Néanmoins, près de quinze ans après la promulgation de la loi de 2005, il semblerait que les objectifs initiaux du texte n'aient pas été complètement atteints. Les personnes en situation de handicap continuent d'affronter trois types de difficultés : premièrement, certaines personnes handicapées âgées demeurent exclues du bénéfice de la PCH, en raison du maintien des barrières d'âge à 60 et 75 ans ; deuxièmement, on déplore la permanence de restes à charge élevés, notamment en matière de transport ou d'équipements ; troisièmement, la prestation de compensation est inadaptée aux besoins des enfants. Les défis à relever sont encore nombreux et les attentes des personnes handicapées, de leurs proches et des associations qui les représentent sont fortes.

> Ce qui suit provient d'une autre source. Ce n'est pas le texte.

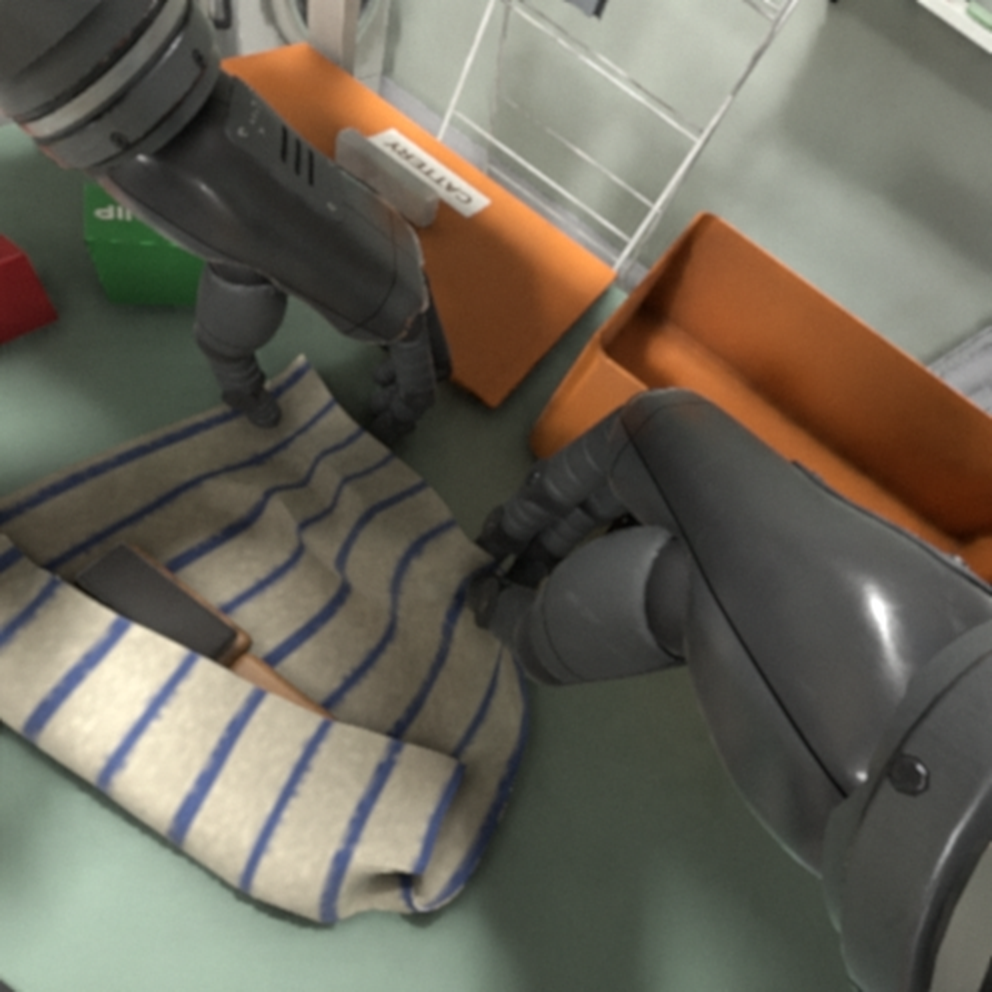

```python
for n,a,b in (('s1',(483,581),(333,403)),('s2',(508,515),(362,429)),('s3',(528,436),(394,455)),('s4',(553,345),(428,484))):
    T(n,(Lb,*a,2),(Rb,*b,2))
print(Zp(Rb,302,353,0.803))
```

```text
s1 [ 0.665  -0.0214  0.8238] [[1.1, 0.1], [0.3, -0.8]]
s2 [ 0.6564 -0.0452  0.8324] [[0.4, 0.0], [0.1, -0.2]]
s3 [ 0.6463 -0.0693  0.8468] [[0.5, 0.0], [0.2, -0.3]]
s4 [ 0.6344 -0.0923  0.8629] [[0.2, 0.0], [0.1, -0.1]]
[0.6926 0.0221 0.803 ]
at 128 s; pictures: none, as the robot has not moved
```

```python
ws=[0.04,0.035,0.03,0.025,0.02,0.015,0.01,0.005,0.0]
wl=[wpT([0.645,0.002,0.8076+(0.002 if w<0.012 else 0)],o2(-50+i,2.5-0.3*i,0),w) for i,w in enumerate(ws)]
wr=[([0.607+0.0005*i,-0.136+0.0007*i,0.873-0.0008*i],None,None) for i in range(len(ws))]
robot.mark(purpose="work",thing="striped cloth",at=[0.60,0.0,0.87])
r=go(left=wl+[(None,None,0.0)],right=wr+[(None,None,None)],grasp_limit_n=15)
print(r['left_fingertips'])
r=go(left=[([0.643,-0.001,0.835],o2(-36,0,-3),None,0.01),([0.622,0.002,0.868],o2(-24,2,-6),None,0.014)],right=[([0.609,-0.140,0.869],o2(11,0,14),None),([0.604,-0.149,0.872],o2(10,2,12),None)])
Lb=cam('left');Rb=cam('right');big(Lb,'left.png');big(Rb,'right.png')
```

La présente proposition de loi vise à corriger certaines insuffisances de la loi de 2005 au travers de quatre articles.

L'article 1er a pour objet de supprimer la barrière d'âge de 75 ans, au-delà de laquelle il n'est aujourd'hui plus possible de solliciter la PCH, alors même que la personne était en situation de handicap avant l'âge de 60 ans. Elle reprend à l'identique l'article 1er de la proposition de loi que nous avions adoptée l'an dernier.

L'article 2 vise à clarifier les dispositions législatives relatives aux fonds départementaux de compensation du handicap, qui permettent de limiter le reste à charge des bénéficiaires de la PCH.

L'article 3 tend à préciser plusieurs aspects de la législation quant aux modalités de contrôle et d'attribution de la PCH.

Enfin, l'article 4 prévoit la création d'un comité stratégique qui serait chargé de proposer des évolutions du droit, afin de mieux prendre en compte les besoins de compensation des enfants en situation de handicap ainsi que la problématique du transport des personnes handicapées.

Cette proposition de loi s'inscrit plus globalement dans le cadre de la politique de la majorité, qui a fait du handicap une de ses priorités, comme l'illustre, entre autres exemples, la revalorisation de l'allocation aux adultes handicapées (AAH), dont le montant mensuel a été augmenté de près de 100 euros depuis le début de la législature pour atteindre, à compter du 1er novembre dernier, 900 euros. La majorité est également pleinement engagée dans le soutien aux proches aidants, qui sont confrontés quotidiennement aux difficultés engendrées par le handicap ou, d'une manière plus générale, par la dépendance. Sans revenir sur l'ensemble des mesures annoncées par le Gouvernement dans le cadre du plan de mobilisation en faveur des aidants, je rappellerai simplement deux dispositions contenues dans le projet de loi de financement de la sécurité sociale (PLFSS) pour 2020 : l'indemnisation du congé de proche aidant, à hauteur de 52 euros par jour – 43 euros pour une personne en couple – durant trois mois ; la défiscalisation et l'exonération de prélèvements sociaux des sommes versées, à titre de dédommagement, aux aidants familiaux dans le cadre de la PCH.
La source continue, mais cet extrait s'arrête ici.